A lot of times at the rehearsal, the priest will offer the wedding party the opportunity to go to Confession (since it’s the night before the wedding). Maybe consider taking advantage of that! I am definitely going to do it myself.

Really I shouldn’t be annoyed at more “lukewarm” people because if they are baptized they are my brothers and sisters in Christ and it is my job to help them get closer to Jesus, not whine at them for not being awesome like me (sarcasm)! I am lukewarm enough myself and the “not so orthodox” Catholics will probably get into Heaven way before me. I think when it comes to who goes to Heaven, God is going to have a lot of surprises for us all.

Post # 15
Member
128 posts
Blushing bee
  • Wedding: September 2010

@kelly, I totally hear you.  I went through a very similar thing after I graduated college, too.  I had kind of turned into a cafeteria catholic over time, and I realized that a cafeteria catholic is not really a Catholic, in my opinion.  What I mean by that is that the Pope would not consider a cafeteria catholic a true Catholic, and he has said he does not want them in the church.  And for Catholics, the Pope makes the rules.  That made me feel like sort of a fraud.

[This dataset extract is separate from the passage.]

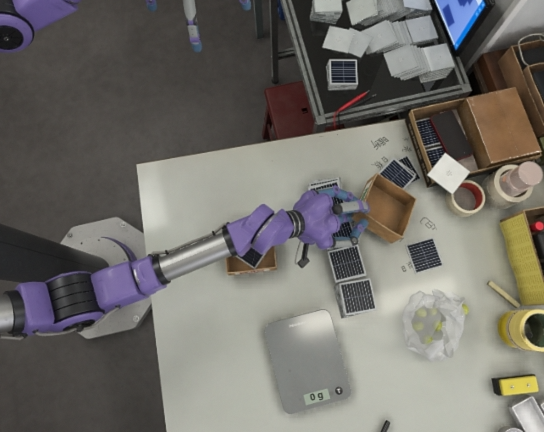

Another thing is that you (general you, not you personally) aren’t supposed to or “allowed” to take Communion if you’ve committed a mortal sin, like you mentioned, and premarital sex is definitely one of those.  And you can’t just confess it and be OK, you have to really believe in your heart that it is wrong. 

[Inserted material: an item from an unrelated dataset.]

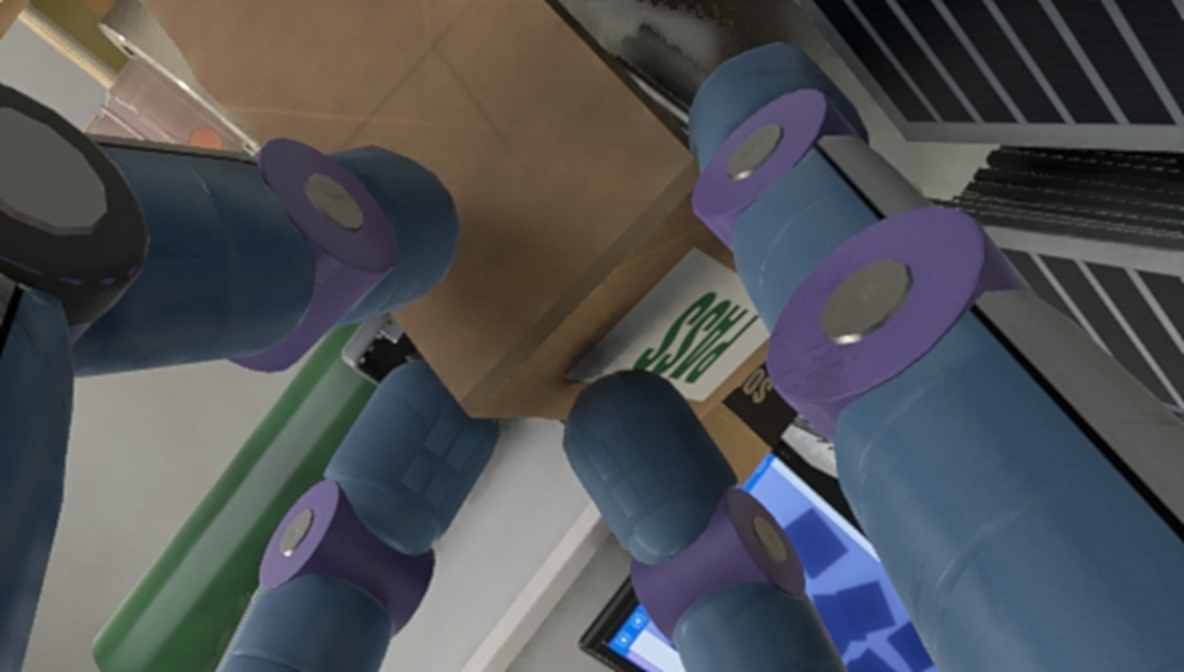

Something that really got me was also similar to something else you said.  I looked around at all of the Catholics I knew, and they were pretty much all cafeteria catholics, too.  And it just seemed insincere to me.  Coupled with the problems the church has had in recent years (I’m sorry if this offends some people, but it bothered me that my donation money was going to help out law suits for child molesters), and I just felt like I couldn’t consider myself Catholic anymore.  I know this is a very personal topic and I hope I don’t offend anyone with my point of view, I just wanted to share in hopes of letting the OP know she’s not alone with some of her concerns.  Also apologies if this is rambling/unclearly written!

Post # 16
Member
128 posts
Blushing bee
  • Wedding: September 2010

Also, yes some priests DO refuse to marry a couple if they are co-habitating.  One priest yelled at my brother and sister-in-law for a half hour, and told them they would have to live apart for at least 6 months before he would consider marrying them.